二世帯住宅を建てる方の多くは、高齢の両親に目が行き届くようにしつつも、あまり気を遣いすぎないように、干渉しあわないように、分けられる部分はできるだけ分けて、一部だけを共有スペースにする、というようなスタイルを目指すようです。

 

でも、一軒の家のなかに、トイレもお風呂も台所もふたつある、という家は、二世帯住宅を求めない人にとっては、あまりにも無駄が多く、使いづらい家です。つまり、売れにくい。「二世帯住宅を建てたら、もう売れないから身動きがとれない」そんな愚痴を聞かされたことも何度もあります。

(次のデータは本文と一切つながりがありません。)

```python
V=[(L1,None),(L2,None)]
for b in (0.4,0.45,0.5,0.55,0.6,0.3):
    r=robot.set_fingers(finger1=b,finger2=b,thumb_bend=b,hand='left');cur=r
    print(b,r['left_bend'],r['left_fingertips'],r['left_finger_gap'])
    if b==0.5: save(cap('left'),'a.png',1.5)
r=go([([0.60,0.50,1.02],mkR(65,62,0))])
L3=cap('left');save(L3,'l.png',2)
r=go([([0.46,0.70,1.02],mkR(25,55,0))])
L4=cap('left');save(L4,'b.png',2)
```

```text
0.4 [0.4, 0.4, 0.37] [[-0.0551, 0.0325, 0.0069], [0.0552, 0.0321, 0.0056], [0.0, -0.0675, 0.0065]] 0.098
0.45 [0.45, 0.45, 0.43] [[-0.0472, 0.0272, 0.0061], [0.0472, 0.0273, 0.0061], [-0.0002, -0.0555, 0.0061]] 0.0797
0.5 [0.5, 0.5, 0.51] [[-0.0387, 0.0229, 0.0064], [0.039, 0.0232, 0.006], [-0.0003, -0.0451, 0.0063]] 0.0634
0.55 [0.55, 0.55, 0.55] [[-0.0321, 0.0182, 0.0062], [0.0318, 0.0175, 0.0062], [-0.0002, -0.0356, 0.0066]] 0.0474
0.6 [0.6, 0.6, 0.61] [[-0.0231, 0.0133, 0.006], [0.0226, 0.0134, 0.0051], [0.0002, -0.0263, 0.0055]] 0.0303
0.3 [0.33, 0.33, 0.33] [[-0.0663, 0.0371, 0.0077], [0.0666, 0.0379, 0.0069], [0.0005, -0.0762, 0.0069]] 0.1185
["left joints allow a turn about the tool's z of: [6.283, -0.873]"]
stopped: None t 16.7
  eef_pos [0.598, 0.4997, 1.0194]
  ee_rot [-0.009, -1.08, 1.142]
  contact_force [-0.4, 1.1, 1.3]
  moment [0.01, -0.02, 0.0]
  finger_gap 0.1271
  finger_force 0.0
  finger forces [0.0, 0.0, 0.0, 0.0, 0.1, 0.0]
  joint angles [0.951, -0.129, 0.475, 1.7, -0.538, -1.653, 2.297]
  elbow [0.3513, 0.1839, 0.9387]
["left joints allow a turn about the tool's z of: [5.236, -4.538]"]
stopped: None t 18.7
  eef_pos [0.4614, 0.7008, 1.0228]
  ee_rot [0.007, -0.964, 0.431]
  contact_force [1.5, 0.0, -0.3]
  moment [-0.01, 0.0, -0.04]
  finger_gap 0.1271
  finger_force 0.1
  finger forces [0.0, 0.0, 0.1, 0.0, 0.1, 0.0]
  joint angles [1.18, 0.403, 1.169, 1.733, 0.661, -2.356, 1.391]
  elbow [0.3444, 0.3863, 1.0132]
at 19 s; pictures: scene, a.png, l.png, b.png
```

自分たちのライフスタイルにこだわりすぎた二世帯住宅は、売ることも貸すこともできない家になる可能性が高いのです。それはつまり、資産価値的には最低と言わざるをえません。

 

どうしても二世帯住宅を建てたい、という方には、個人的にはタウンハウス型の家をおすすめします。これは、玄関も含めて完全にセパレートされた家が二棟左右に並ぶような構造で、例えば左側の家で自分たちが暮らしつつ、後々、右側の家を一般の人にも賃貸できるような、そんなイメージです。もし家を出ることがあっても、一棟をふたつの世帯に貸す高級アパートのような感じで、賃貸オーナーとして、家を活用することができることでしょう。

 

 

以上、今回は、「資産価値の高い家」としての側面から、間取りの重要性を知っていただきたいというのがテーマでした。家づくりの際には、「誰にでも暮らしやすいスタンダードな家にこそ資産価値がある」ということを頭の片隅にいれておいてくださいね!